Viral resistance to acyclovir may occur due to loss of thymidine kinase activity, alterations in thymidine kinase substrate specificity, or decreased DNA-polymerase sensitivity. Alterations in these enzymes occur due to point mutations or base insertions or deletions in the specific genes. The most common mechanism of resistance is loss of thymidine kinase activity. These viral variants are also cross resistant to other antiviral agents activated by thymidine kinase (e.g., ganciclovir or penciclovir). Thymidine kinase negative variants of herpes virus may cause severe disease in infants and immunocompromised patients. Acyclovir-resistant herpes simplex virus has been seen in immunocompromised patients, patients with concurrent HIV infection, and immunocompetent patients with genital herpes. Repeated systemic treatment may lead to the development of viral resistance in immunosuppressed patients.
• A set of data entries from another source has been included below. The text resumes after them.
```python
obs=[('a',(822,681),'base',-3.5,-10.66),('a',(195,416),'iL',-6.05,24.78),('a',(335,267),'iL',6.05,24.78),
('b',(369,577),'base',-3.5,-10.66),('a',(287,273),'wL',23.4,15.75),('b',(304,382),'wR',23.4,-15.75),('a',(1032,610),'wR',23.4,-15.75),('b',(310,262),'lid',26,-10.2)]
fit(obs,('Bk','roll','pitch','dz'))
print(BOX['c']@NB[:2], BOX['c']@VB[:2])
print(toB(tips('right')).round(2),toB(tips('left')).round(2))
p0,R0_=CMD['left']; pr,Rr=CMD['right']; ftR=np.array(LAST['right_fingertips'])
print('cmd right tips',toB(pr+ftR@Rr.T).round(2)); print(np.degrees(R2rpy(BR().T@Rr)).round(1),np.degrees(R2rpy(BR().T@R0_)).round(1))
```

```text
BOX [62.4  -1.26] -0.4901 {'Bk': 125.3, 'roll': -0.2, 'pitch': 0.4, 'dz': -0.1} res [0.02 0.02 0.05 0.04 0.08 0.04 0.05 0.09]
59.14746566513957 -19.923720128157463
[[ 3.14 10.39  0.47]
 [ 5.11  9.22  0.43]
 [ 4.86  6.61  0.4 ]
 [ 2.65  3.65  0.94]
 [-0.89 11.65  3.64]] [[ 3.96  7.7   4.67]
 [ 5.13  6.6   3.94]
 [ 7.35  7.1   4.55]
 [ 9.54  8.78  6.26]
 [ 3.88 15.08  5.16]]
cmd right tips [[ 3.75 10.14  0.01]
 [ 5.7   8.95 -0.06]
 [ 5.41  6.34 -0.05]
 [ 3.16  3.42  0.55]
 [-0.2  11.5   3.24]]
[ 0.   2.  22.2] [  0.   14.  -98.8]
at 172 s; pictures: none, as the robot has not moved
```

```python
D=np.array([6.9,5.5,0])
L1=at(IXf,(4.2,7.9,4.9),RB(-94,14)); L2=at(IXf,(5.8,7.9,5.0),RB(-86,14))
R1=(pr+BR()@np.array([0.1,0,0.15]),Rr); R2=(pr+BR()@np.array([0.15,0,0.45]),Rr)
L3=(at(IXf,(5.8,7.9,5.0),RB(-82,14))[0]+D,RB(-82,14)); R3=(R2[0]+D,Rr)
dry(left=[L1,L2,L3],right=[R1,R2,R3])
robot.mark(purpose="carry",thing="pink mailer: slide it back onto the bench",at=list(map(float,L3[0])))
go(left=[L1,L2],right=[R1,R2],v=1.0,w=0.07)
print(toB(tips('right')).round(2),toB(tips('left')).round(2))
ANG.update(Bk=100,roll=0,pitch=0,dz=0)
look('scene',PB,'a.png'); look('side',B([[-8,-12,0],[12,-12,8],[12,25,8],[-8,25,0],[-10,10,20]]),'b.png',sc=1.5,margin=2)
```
Pharmacokinetics: Acyclovir is administered orally or intravenously or may be applied topically. Following topical application, there is minimal systemic absorption; no drug is detected in the blood or urine. Acyclovir is poorly absorbed from the GI tract following oral administration. The oral bioavailability of acyclovir is 10-20%; bioavailability decreases with increasing dose. Increases in Cmax are less than dose proportional with increasing dose (e.g., 200 mg Cmax, 0.83 mcg/ml; 400 mg Cmax, 1.21 mcg/ml; 800 mg Cmax, 1.61 mcg/ml). Food does not affect absorption of acyclovir. Following intravenous administration of acyclovir, the mean Cmax is 9.8 mcg/ml with 5 mg/kg every 8 hours and 22.9 mcg/ml with 10 mg/kg every 8 hours. Acyclovir distributes extensively, with the highest concentrations in the kidneys, liver, and intestines. CSF concentrations are about 50% of plasma, and acyclovir crosses the placenta. Protein binding is 9-33%. Infected viral cells transform acyclovir to its active triphosphate, and a small proportion may be metabolized extracellularly. Renal elimination via glomerular filtration and tubular secretion of unchanged drug is the major route of elimination accounting for 62-91% of the dose. The only known urinary metabolite is 9-[(carboxy-methoxy)methyl]guanine. Probenecid can inhibit acyclovir renal clearance. The elimination half-life of acyclovir in patients with normal renal function is 2.5-3.3 hours.